Além de metodologia e filosofia distintas, há também um ponto de destaque: ritmos opostos nas atividades.

Guardiola descansa Manchester City e prioriza tática

Não é novidade para ninguém no futebol mundial que a cabeça de Pep Guardiola é diferente das demais. Um gênio da profissão, o treinador do Manchester City tem, claro, suas idiossincrasias. Ousado em campo, ele é um tanto conservador fora dele — principalmente sobre metodologia de treinos.

Embora o calendário europeu nem de longe ofereça as dificuldades do futebol brasileiro, Guardiola é partidário do descanso. É bem verdade que Fernando Diniz também utilizou a folga como aliada contra a maratona de jogos nos últimos meses, mas Pep vai além.

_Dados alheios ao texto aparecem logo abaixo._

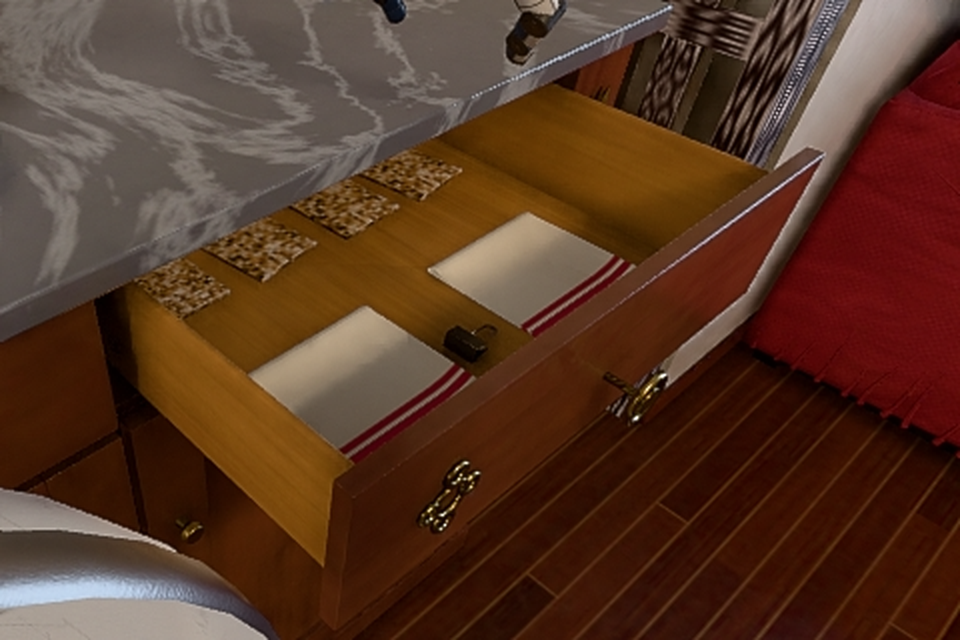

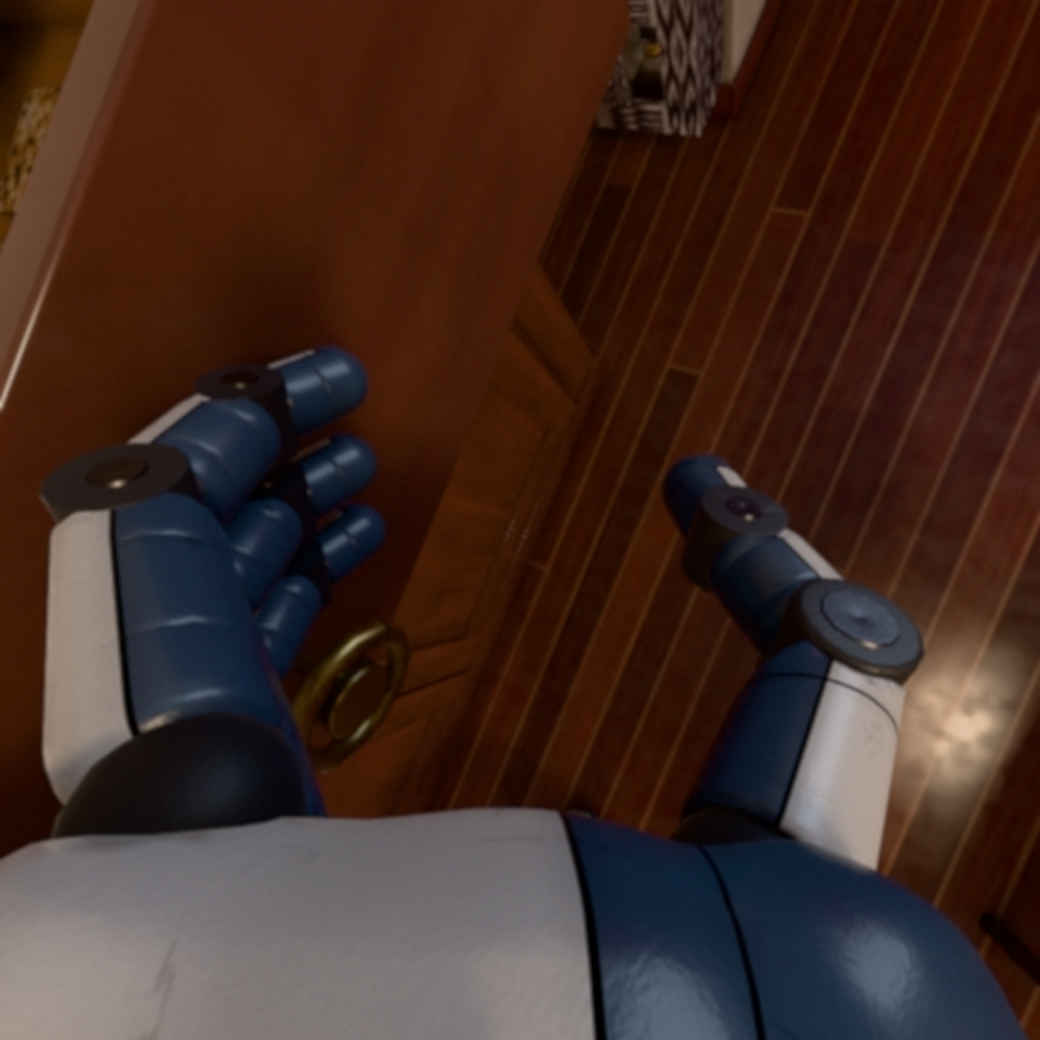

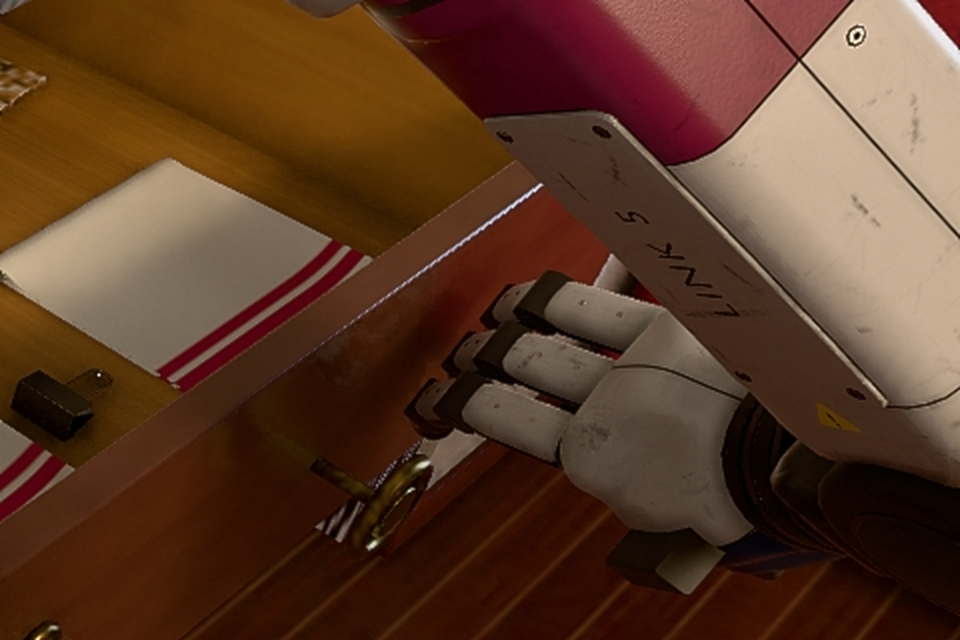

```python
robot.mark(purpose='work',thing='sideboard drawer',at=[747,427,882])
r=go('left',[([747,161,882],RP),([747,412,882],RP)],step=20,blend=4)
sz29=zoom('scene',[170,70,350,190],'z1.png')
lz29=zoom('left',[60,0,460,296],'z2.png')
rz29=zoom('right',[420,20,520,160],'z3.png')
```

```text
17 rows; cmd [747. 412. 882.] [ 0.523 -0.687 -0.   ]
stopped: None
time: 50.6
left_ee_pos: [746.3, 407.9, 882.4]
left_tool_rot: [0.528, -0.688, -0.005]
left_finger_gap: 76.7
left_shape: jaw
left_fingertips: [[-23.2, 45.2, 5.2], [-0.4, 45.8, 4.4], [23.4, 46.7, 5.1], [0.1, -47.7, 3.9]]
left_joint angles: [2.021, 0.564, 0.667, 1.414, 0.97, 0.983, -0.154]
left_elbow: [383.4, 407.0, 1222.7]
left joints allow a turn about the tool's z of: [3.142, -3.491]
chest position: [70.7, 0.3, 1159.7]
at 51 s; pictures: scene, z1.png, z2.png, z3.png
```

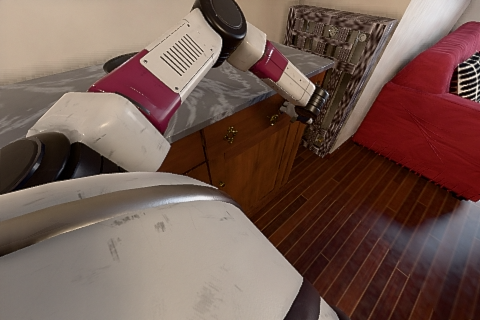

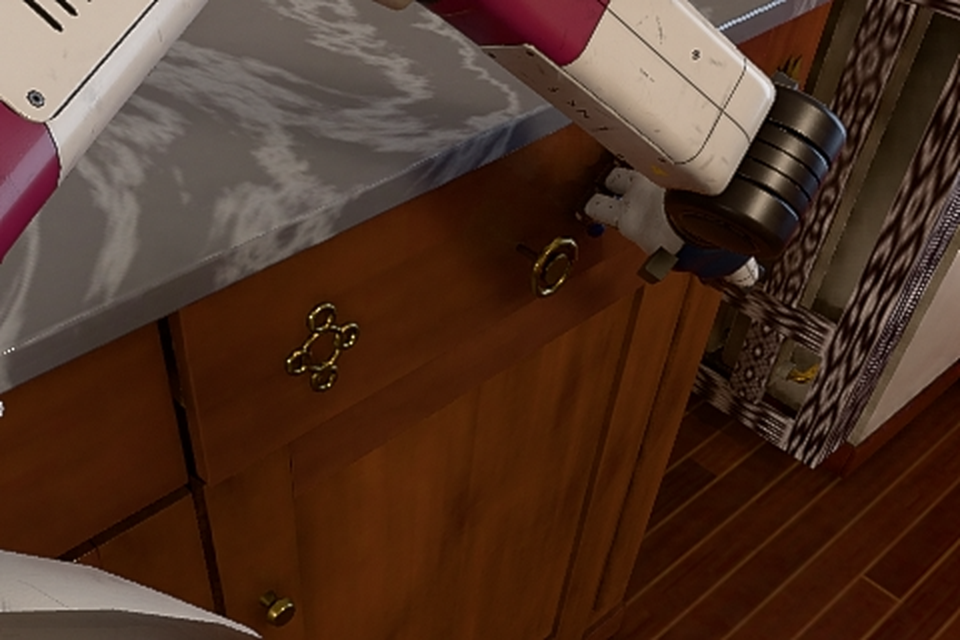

A esta altura da temporada, os jogadores do Manchester City não são muito exigidos fisicamente em treinamentos. As atividades raramente passam de uma hora e muitas vezes são focadas apenas em vídeos e posicionamento tático, popularmente conhecido no Brasil como “sombra”, sem contato físico.

A ideia, claro, é evitar lesões. Já sem Haaland, Doku e Kevin De Bruyne no Mundial de Clubes, embora todos estejam na fase final da transição para voltar a jogar, o técnico não quer pensar em ter mais desfalques às vésperas do mata-mata da Champions League.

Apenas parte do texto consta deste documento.